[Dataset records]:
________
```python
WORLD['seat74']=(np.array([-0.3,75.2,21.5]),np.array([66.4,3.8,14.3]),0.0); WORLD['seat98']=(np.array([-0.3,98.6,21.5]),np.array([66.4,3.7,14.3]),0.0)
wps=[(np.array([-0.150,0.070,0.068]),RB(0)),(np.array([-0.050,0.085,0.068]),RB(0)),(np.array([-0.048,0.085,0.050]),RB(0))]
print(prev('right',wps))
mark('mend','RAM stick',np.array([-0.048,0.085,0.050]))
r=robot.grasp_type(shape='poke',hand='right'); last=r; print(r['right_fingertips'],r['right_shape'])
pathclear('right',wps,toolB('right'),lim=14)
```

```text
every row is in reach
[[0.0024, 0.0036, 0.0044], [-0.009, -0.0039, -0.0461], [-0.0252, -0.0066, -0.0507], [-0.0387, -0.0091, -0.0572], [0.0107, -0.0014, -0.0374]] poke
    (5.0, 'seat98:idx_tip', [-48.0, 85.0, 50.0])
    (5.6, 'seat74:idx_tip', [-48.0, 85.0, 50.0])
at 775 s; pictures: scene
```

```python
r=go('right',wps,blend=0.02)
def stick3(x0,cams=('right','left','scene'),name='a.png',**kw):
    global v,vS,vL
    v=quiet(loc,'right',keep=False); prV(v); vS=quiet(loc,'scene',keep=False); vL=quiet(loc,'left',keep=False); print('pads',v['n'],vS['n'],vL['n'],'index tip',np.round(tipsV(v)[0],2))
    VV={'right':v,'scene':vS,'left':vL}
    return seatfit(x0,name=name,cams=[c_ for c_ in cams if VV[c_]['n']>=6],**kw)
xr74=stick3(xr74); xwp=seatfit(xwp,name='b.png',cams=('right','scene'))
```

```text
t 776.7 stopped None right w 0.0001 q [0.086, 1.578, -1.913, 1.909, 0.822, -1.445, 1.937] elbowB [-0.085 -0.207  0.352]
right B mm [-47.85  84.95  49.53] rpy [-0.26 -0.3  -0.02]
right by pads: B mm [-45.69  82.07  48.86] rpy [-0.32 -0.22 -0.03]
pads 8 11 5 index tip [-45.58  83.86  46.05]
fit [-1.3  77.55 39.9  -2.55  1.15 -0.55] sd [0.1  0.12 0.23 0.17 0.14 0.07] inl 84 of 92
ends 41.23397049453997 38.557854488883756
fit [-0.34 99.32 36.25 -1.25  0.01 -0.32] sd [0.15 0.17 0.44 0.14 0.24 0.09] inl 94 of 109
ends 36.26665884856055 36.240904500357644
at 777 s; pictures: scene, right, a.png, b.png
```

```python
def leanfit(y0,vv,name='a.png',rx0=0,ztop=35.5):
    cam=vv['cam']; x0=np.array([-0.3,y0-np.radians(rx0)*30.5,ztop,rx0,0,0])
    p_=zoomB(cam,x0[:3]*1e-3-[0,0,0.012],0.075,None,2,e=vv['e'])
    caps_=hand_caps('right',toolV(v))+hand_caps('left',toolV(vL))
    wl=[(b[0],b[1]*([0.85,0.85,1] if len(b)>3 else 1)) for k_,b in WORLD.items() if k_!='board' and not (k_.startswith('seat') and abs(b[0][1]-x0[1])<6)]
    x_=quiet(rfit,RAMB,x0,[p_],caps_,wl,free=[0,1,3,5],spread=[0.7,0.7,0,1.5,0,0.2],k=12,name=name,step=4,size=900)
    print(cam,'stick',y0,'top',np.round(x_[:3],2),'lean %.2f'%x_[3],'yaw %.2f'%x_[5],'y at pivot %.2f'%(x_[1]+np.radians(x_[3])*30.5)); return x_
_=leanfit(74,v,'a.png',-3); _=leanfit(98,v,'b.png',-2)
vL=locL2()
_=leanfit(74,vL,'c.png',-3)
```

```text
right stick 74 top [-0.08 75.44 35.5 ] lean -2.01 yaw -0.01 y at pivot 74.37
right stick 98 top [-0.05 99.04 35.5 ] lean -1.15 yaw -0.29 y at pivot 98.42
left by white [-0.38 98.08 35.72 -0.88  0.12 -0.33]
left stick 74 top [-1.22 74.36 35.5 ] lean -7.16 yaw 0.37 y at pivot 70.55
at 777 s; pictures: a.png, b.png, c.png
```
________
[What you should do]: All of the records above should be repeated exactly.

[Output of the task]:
```python
WORLD['seat74']=(np.array([-0.3,75.2,21.5]),np.array([66.4,3.8,14.3]),0.0); WORLD['seat98']=(np.array([-0.3,98.6,21.5]),np.array([66.4,3.7,14.3]),0.0)
wps=[(np.array([-0.150,0.070,0.068]),RB(0)),(np.array([-0.050,0.085,0.068]),RB(0)),(np.array([-0.048,0.085,0.050]),RB(0))]
print(prev('right',wps))
mark('mend','RAM stick',np.array([-0.048,0.085,0.050]))
r=robot.grasp_type(shape='poke',hand='right'); last=r; print(r['right_fingertips'],r['right_shape'])
pathclear('right',wps,toolB('right'),lim=14)
```

```text
every row is in reach
[[0.0024, 0.0036, 0.0044], [-0.009, -0.0039, -0.0461], [-0.0252, -0.0066, -0.0507], [-0.0387, -0.0091, -0.0572], [0.0107, -0.0014, -0.0374]] poke
    (5.0, 'seat98:idx_tip', [-48.0, 85.0, 50.0])
    (5.6, 'seat74:idx_tip', [-48.0, 85.0, 50.0])
at 775 s; pictures: scene
```

```python
r=go('right',wps,blend=0.02)
def stick3(x0,cams=('right','left','scene'),name='a.png',**kw):
    global v,vS,vL
    v=quiet(loc,'right',keep=False); prV(v); vS=quiet(loc,'scene',keep=False); vL=quiet(loc,'left',keep=False); print('pads',v['n'],vS['n'],vL['n'],'index tip',np.round(tipsV(v)[0],2))
    VV={'right':v,'scene':vS,'left':vL}
    return seatfit(x0,name=name,cams=[c_ for c_ in cams if VV[c_]['n']>=6],**kw)
xr74=stick3(xr74); xwp=seatfit(xwp,name='b.png',cams=('right','scene'))
```

```text
t 776.7 stopped None right w 0.0001 q [0.086, 1.578, -1.913, 1.909, 0.822, -1.445, 1.937] elbowB [-0.085 -0.207  0.352]
right B mm [-47.85  84.95  49.53] rpy [-0.26 -0.3  -0.02]
right by pads: B mm [-45.69  82.07  48.86] rpy [-0.32 -0.22 -0.03]
pads 8 11 5 index tip [-45.58  83.86  46.05]
fit [-1.3  77.55 39.9  -2.55  1.15 -0.55] sd [0.1  0.12 0.23 0.17 0.14 0.07] inl 84 of 92
ends 41.23397049453997 38.557854488883756
fit [-0.34 99.32 36.25 -1.25  0.01 -0.32] sd [0.15 0.17 0.44 0.14 0.24 0.09] inl 94 of 109
ends 36.26665884856055 36.240904500357644
at 777 s; pictures: scene, right, a.png, b.png
```

```python
def leanfit(y0,vv,name='a.png',rx0=0,ztop=35.5):
    cam=vv['cam']; x0=np.array([-0.3,y0-np.radians(rx0)*30.5,ztop,rx0,0,0])
    p_=zoomB(cam,x0[:3]*1e-3-[0,0,0.012],0.075,None,2,e=vv['e'])
    caps_=hand_caps('right',toolV(v))+hand_caps('left',toolV(vL))
    wl=[(b[0],b[1]*([0.85,0.85,1] if len(b)>3 else 1)) for k_,b in WORLD.items() if k_!='board' and not (k_.startswith('seat') and abs(b[0][1]-x0[1])<6)]
    x_=quiet(rfit,RAMB,x0,[p_],caps_,wl,free=[0,1,3,5],spread=[0.7,0.7,0,1.5,0,0.2],k=12,name=name,step=4,size=900)
    print(cam,'stick',y0,'top',np.round(x_[:3],2),'lean %.2f'%x_[3],'yaw %.2f'%x_[5],'y at pivot %.2f'%(x_[1]+np.radians(x_[3])*30.5)); return x_
_=leanfit(74,v,'a.png',-3); _=leanfit(98,v,'b.png',-2)
vL=locL2()
_=leanfit(74,vL,'c.png',-3)
```

```text
right stick 74 top [-0.08 75.44 35.5 ] lean -2.01 yaw -0.01 y at pivot 74.37
right stick 98 top [-0.05 99.04 35.5 ] lean -1.15 yaw -0.29 y at pivot 98.42
left by white [-0.38 98.08 35.72 -0.88  0.12 -0.33]
left stick 74 top [-1.22 74.36 35.5 ] lean -7.16 yaw 0.37 y at pivot 70.55
at 777 s; pictures: a.png, b.png, c.png
```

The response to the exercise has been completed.